"Córka dużo czasu poświęciła na zrobienie zadanej pracy", pisze mama uczennicy, która za źle odrobione zadanie domowe dostała ocenę niedostateczną. Prace domowe wciąż wzbudzają mnóstwo emocji wśród rodziców. Czy nauczyciel ma w ogóle prawo je oceniać?
Reklama.
Reklama.
Prace domowe to temat, który wzbudza wiele emocji. Wciąż podnosi się kwestie zasadności ich zadawania. Rodzice są im przeciwni, uważają, że dzieci spędzają wystarczająco dużo czasu w szkole i nie powinny ślęczeć dodatkowo nad lekcjami w domu. Również coraz więcej nauczycieli odchodzi od tej formy. – Kilkanaście lat temu przestałam zadawać prace domowe – powiedziała nam nauczycielka z Krakowa, Weronika Szelęgiewicz.
Prace domowe nie mają sensu
Dzięki temu i ona i jej uczniowie mają mniej pracy, która w gruncie rzeczy jest bezsensowna: – Nie muszę weryfikować, czy te prace są samodzielne. Przecież nie jestem w stanie "wyguglować" wszystkich prac ponad setki uczniów, to nierealne. Z drugiej strony, jeśli praca nie jest samodzielnie napisana, to nie ma żadnej wartości ani dla mnie, ani dla ucznia. Po co w takim razie ona w ogóle jest? – wyjaśnia.
Niestety wciąż wielu nauczycieli zadaje prace domowe. W dodatku później je ocenia. Czy to jest sprawiedliwe? Na jednej z facebookowych grup dla rodziców, pewna mama napisała: "Moja 10-letnia córka dostała jedynkę z pracy domowej z matematyki. Przyznam, że bardzo mnie to zdenerwowało, ponieważ widziałam poprzedniego wieczoru, że się starała i dużo czasu poświęciła na zrobienie zadanej pracy. Musiała czegoś nie zrozumieć na lekcji, może pani za mało wytłumaczyła temat, nie wiem.

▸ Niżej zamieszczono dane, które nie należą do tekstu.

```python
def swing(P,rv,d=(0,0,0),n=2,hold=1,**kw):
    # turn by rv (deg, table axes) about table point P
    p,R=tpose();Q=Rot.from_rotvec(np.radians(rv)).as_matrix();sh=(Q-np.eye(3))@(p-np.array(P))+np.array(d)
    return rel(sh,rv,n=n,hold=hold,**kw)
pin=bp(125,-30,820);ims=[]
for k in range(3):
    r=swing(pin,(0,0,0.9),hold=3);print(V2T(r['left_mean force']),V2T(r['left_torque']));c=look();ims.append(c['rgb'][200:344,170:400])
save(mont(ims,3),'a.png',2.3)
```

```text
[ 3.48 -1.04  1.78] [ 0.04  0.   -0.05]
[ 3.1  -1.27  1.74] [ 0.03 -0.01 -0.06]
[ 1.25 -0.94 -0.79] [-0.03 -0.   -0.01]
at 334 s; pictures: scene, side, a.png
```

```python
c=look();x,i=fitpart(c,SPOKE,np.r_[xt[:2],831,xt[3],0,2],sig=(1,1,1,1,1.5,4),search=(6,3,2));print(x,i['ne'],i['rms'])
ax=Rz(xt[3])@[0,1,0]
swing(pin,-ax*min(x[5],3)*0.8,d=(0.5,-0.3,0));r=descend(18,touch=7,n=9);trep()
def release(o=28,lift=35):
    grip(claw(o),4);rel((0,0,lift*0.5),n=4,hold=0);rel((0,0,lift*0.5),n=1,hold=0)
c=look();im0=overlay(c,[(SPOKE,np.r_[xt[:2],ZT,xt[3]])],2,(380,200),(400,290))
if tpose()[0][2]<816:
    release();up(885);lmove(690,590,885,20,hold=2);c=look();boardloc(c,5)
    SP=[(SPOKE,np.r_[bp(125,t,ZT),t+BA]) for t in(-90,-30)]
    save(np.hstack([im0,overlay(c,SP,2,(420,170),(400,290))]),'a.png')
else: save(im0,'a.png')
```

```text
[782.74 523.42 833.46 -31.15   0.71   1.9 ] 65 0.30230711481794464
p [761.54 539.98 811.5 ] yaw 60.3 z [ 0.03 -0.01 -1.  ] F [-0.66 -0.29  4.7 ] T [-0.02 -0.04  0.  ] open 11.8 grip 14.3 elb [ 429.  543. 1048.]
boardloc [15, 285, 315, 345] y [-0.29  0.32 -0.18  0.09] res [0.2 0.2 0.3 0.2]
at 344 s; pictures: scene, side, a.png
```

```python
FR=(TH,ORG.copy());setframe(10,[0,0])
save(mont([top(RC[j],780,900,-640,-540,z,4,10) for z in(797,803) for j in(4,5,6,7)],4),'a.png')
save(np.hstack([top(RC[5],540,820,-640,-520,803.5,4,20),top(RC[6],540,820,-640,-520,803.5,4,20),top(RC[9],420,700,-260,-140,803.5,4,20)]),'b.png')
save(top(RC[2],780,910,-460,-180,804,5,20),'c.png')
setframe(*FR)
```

Wydaje mi się jednak, że stawianie oceny niedostatecznej dziecku, które się tak starało, pracowało i dało z siebie wszystko, jest po prostu krzywdzące. Czy raczej nauczycielka nie powinna wyciągnąć z tak odrobionej pracy jakichś wniosków dla siebie samej? Np. tego, że niewystarczająco wyjaśniła dane zagadnienie? Czy to w ogóle jest zgodne z prawem, żeby stawać jedynki z pracy domowej?".
Co na to przepisy prawa?
Cóż, trzeba przyznać, że stawianie jedynki z pracy domowej, nie jest zgodne z prawem. Można tu powołać się na artykuł 44 ustawy o systemie oświaty. Zgodnie z nim "ocenianiu podlegają (m.in.) osiągnięcia edukacyjne ucznia", a praca domowa nie zalicza się do osiągnięć edukacyjnych... choć może być sposobem na ich sprawdzenie. Uczniowie powinni być jednak o tym poinformowani już na początku roku, a informacja o takiej praktyce powinna znaleźć się również w statucie szkoły.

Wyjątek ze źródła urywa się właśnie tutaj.